Plan for college, Frida. Mark your place, her mother said. But Frida knew better. The place marks you. She fought and hollered and dyed her hair with Kool-Aid in protest of something vague, and instead of brilliant lime green it turned sickly sea green, a swooshy, fluffy swath of dirty river moss. But she didn’t care. She skipped classes and hung out behind the school with cigarettes and her mom’s old magazines.
Frida grew bored.
During the morning Walmart cheer she chose her own words: Give me a W—weiner! Give me an A—asshole! Give me an L—lezbo! And so on. Frida was given a warning and then fired when it was discovered she was the one hiding condoms in the snack aisle with notes attached—Fun bags! Fill with candy for snacks on the go!
She barely graduated and accepted her diploma with a loud, stretched out yawn. Only her mother clapped, vigorous and hooting and tear stained. You’ve got something in your teeth, Frida said to the principle as he shook her hand. The rest of the ceremony he ran his tongue around his mouth like he was frenching himself.
Go to college Frida. Mark your place, her mom said and Frida pretended she didn’t hear. But in moments of quiet reflection she wished her mother had a daughter that joined school committees and received scholarships for outstanding grades and go-getter personalities. She bought her mother flowers and told her she wasn’t cut out for the whole schooling enterprise.
Sometime after she barely graduated, Frida noticed her mother staring into the fridge at nothing for far too long. She spotted the silvery strands in her loose ponytail and the bleach stain on the hip of her truly unflattering work slacks. Her mother was tired. Her mother was good.
Fine, Frida said, throwing her hands in the air. I’ll go. But I’ll have to make up some of my classes first, and I’m going to hate it. And her mother danced, a spinny, jazz-handed celebration. She gave Frida a kiss and went to work.

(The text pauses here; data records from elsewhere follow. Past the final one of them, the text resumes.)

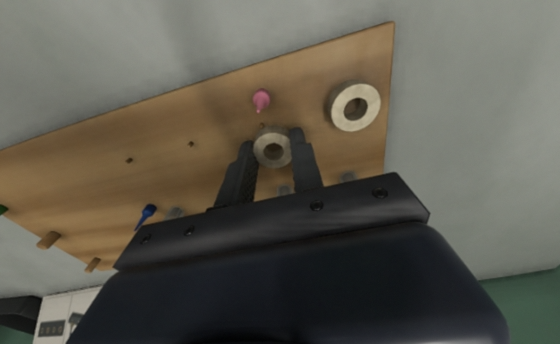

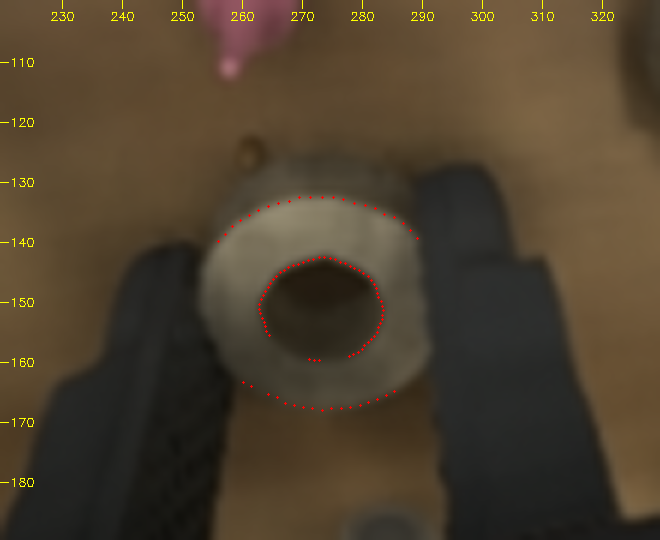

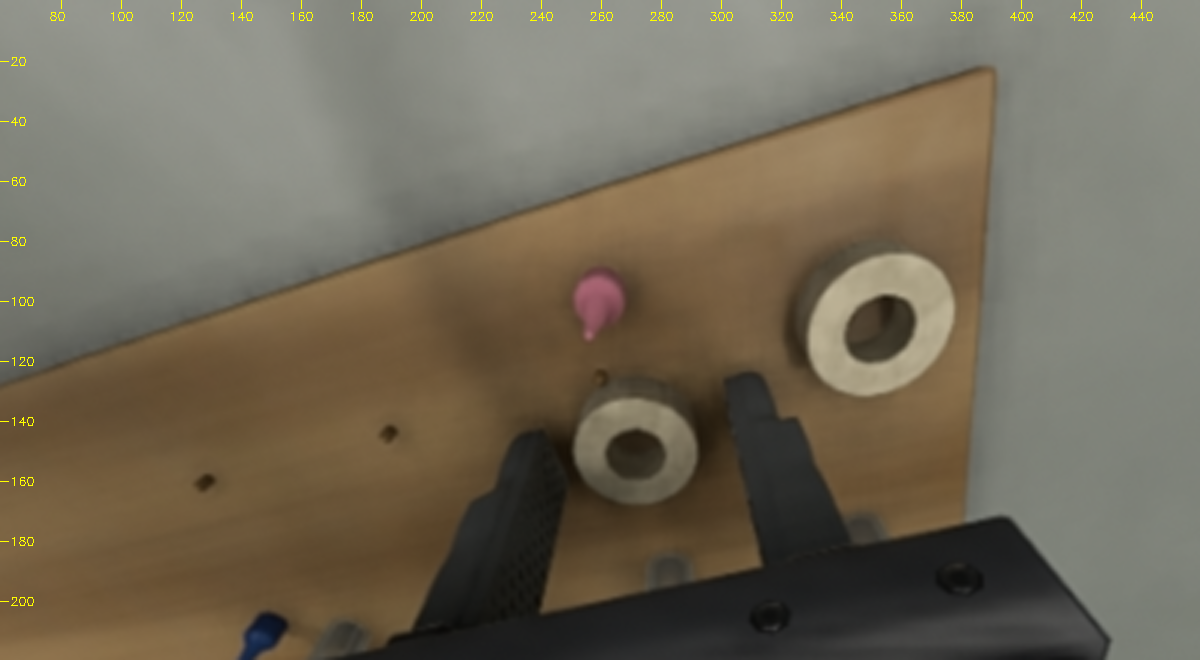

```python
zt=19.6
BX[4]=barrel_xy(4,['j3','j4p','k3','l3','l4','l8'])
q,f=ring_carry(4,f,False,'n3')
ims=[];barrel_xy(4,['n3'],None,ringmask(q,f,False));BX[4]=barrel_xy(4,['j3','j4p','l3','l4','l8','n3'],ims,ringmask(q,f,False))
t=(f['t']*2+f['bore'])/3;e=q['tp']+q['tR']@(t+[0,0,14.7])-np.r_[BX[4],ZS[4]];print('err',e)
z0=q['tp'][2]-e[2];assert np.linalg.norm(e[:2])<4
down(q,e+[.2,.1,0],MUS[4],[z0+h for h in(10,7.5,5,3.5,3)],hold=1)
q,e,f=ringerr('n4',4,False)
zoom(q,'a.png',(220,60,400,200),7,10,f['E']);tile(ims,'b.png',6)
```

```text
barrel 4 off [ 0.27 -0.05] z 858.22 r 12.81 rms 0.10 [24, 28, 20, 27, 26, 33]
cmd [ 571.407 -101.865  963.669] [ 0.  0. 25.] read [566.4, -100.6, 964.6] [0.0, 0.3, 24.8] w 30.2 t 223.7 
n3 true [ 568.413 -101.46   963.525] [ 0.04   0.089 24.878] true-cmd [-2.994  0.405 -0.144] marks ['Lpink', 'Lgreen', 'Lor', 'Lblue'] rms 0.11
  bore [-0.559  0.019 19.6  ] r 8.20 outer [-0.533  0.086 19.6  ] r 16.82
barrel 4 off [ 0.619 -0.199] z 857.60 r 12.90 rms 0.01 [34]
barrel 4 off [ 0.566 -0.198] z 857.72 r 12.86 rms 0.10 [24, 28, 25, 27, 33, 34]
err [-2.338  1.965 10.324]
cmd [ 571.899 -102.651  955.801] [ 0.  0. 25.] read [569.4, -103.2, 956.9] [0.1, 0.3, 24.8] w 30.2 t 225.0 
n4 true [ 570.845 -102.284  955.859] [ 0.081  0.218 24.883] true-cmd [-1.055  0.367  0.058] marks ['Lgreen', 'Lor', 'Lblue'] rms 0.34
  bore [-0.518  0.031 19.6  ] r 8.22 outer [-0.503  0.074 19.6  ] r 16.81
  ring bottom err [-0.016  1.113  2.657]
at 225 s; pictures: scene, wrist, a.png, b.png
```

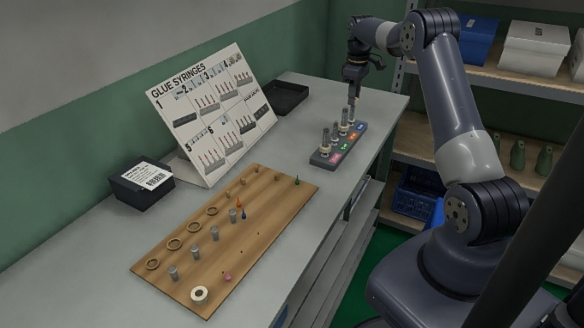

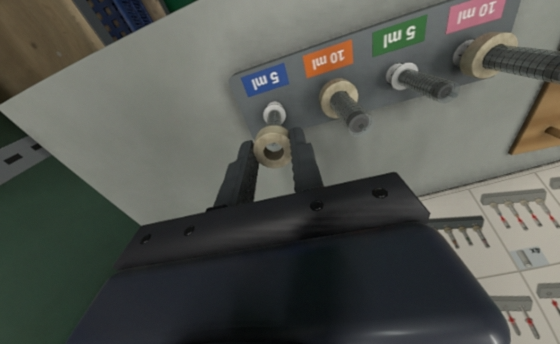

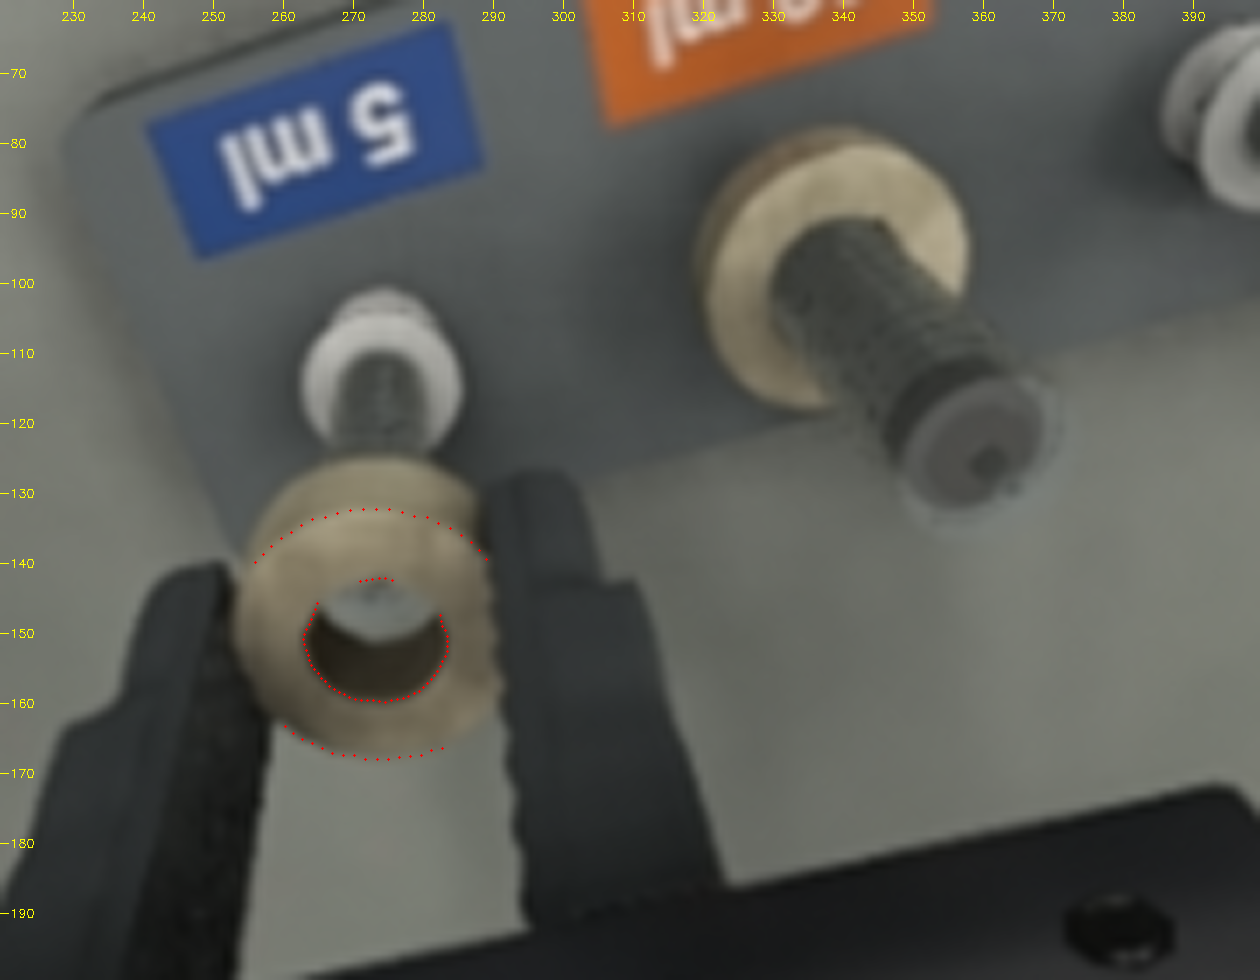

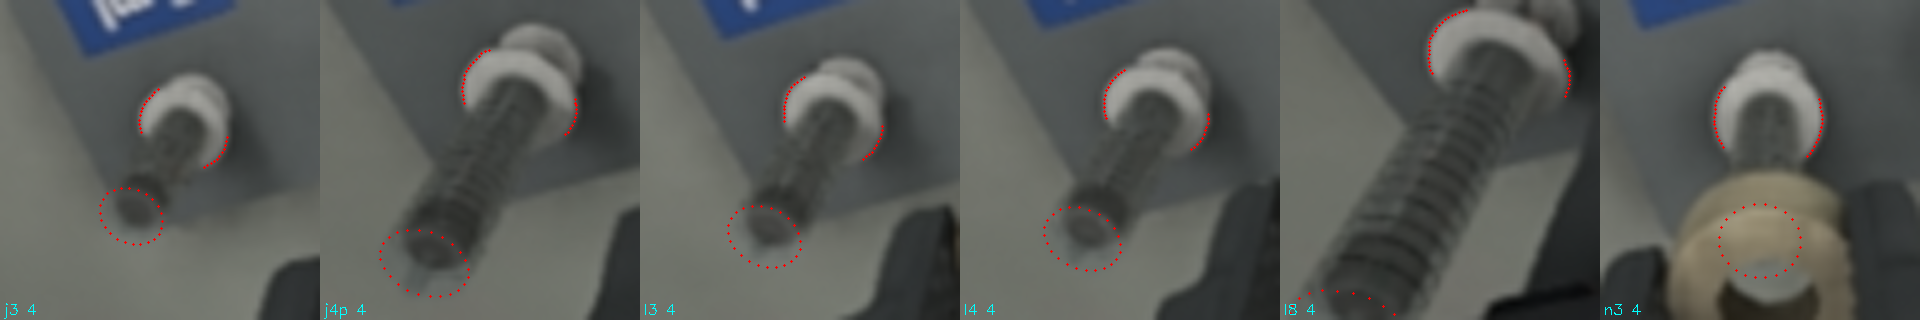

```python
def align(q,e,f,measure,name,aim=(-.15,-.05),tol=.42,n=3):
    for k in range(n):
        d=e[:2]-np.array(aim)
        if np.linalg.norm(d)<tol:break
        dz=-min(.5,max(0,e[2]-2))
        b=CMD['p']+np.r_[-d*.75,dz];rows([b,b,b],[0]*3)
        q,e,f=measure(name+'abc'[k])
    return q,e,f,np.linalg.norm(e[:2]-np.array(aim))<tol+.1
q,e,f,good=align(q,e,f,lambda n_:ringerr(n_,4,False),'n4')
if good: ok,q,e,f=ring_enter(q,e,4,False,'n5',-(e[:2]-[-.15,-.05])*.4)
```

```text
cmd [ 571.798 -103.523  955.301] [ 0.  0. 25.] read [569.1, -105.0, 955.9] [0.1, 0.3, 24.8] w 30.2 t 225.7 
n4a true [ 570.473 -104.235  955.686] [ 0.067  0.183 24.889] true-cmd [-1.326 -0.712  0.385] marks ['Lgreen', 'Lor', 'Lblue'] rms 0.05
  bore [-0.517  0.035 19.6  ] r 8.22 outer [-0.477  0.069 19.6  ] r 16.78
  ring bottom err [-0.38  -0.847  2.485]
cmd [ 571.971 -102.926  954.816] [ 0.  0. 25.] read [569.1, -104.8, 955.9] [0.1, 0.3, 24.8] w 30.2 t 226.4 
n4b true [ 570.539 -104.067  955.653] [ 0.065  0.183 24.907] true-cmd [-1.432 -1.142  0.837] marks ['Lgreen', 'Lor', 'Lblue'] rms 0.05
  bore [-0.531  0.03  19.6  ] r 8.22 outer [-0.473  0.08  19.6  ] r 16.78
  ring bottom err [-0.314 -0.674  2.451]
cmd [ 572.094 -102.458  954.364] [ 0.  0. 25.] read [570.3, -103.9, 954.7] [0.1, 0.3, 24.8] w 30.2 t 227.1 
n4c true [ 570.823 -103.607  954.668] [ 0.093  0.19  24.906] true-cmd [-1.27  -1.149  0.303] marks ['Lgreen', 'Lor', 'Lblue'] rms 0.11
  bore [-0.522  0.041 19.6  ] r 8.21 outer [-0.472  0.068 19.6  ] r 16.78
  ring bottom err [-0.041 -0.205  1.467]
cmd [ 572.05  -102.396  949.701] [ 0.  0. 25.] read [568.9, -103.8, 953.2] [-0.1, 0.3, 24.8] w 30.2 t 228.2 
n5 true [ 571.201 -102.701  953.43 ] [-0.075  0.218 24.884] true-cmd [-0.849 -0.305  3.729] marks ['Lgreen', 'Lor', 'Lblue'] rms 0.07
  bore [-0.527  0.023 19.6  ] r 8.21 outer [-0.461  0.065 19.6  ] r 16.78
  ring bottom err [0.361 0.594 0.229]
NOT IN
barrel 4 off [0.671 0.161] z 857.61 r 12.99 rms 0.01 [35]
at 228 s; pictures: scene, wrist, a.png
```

At college everyone was new and some were odd or shy or funny or political or theatrical or nothing special at all.
She took classes that examined worlds in books, on screen, in theatre. And then she wrote a story. No one would publish it, but its creation felt like flying, like plummeting and living and dying gloriously. She wanted nothing more than to do it again. She filled her notebooks with words and her words with strange and colorful people. She told them what to do and when to do it, pointing her newly grown up, hangnailed finger this way and that. Sometimes they obeyed and when they didn’t she would slow down, lean in and suggest a different way. When her first story was published she sent it to her mother, who cried and showed the neighbors and then pasted the pages to the wall in and amongst the Frida Kahlo prints, along with the author photo—a young woman with a poof of wild hair and large glasses, the slightest lift of one eyebrow as she stared out at her readers. Honest, triumphant. Fierce.
Famous Frida! her mother called out from the open front door as Frida got out of her car, home for a weekend visit.
Frida grinned and bowed elaborately, marking her place.